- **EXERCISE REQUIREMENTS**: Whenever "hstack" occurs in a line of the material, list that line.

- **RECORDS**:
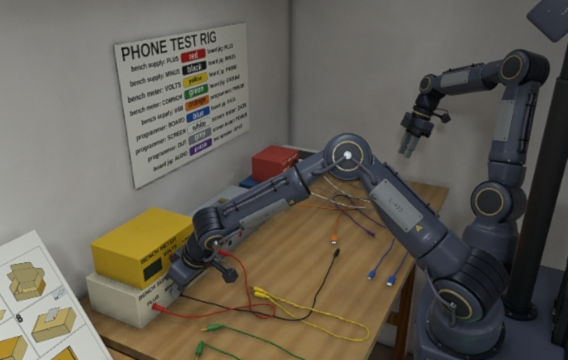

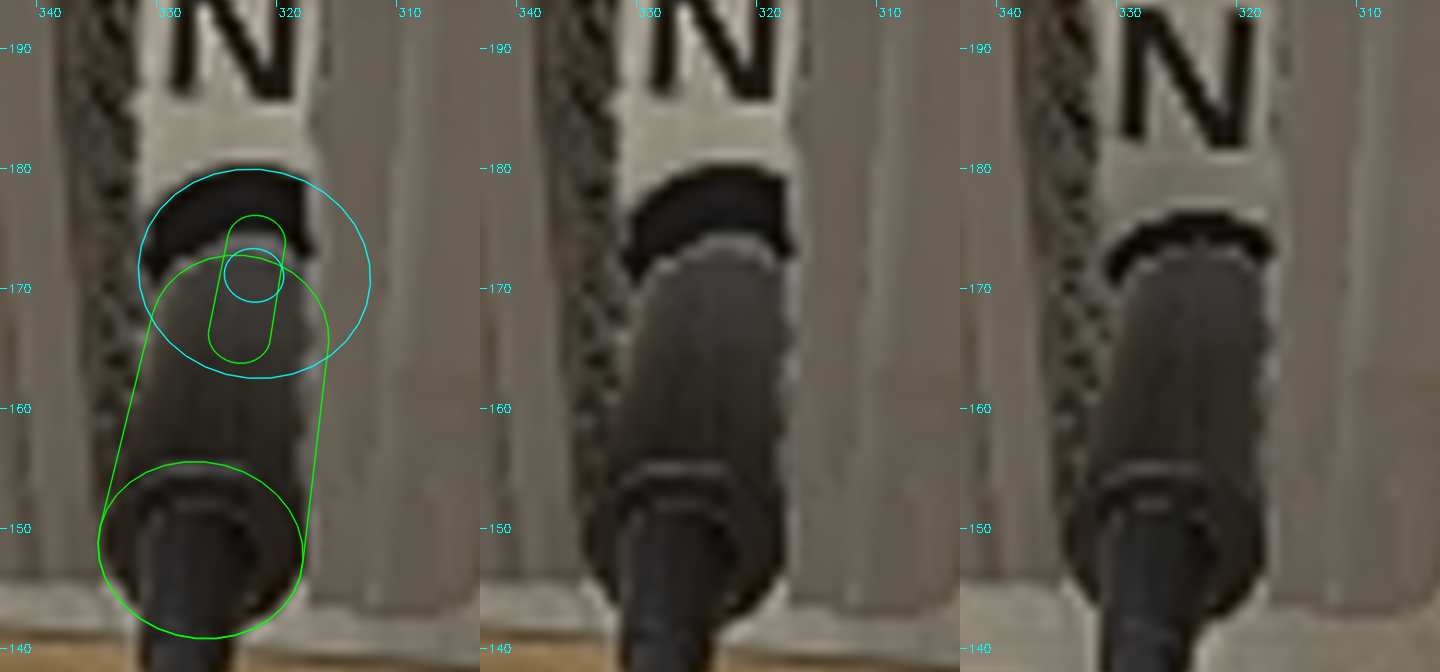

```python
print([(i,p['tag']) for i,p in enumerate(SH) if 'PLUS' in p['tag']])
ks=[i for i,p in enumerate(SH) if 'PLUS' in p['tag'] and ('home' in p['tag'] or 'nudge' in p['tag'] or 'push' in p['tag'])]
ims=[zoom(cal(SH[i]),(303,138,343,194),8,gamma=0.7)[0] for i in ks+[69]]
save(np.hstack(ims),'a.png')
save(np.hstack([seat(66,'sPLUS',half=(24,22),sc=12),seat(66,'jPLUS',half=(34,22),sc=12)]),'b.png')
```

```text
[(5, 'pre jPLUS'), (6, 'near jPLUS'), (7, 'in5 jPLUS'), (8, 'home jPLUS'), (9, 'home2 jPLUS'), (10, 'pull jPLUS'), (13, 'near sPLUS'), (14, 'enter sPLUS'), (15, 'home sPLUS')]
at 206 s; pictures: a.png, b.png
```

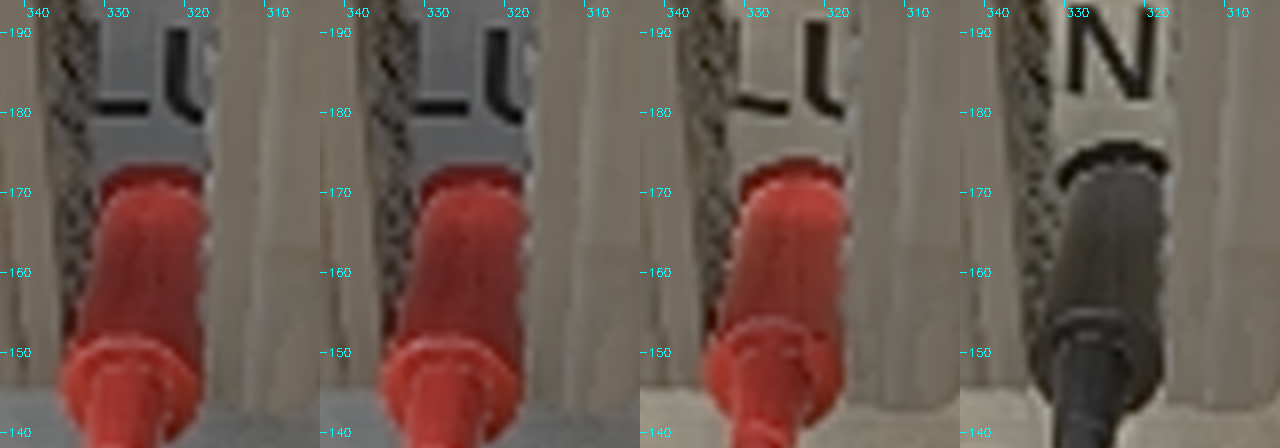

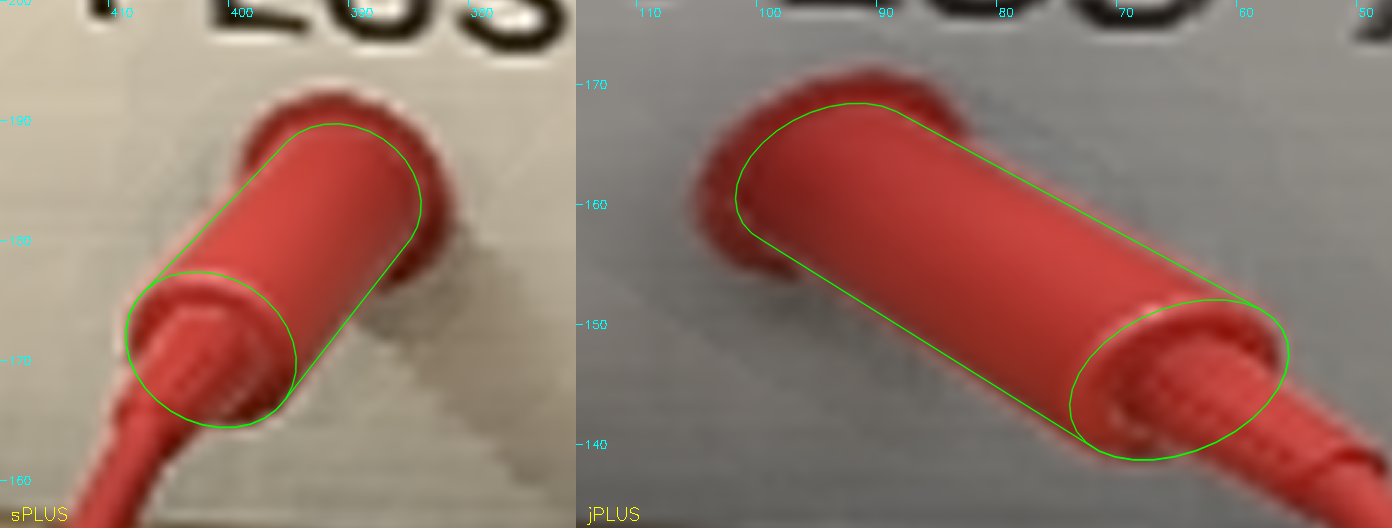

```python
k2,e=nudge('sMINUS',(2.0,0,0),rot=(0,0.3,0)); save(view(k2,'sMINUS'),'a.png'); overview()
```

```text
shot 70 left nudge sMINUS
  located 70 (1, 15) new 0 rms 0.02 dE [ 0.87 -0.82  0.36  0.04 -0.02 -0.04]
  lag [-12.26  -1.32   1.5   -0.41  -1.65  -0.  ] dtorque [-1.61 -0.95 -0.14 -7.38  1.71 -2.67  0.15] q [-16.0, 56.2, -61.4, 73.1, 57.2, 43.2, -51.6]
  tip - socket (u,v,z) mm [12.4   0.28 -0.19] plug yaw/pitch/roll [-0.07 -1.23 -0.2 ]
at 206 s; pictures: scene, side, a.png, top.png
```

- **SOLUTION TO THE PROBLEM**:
save(np.hstack(ims),'a.png')
save(np.hstack([seat(66,'sPLUS',half=(24,22),sc=12),seat(66,'jPLUS',half=(34,22),sc=12)]),'b.png')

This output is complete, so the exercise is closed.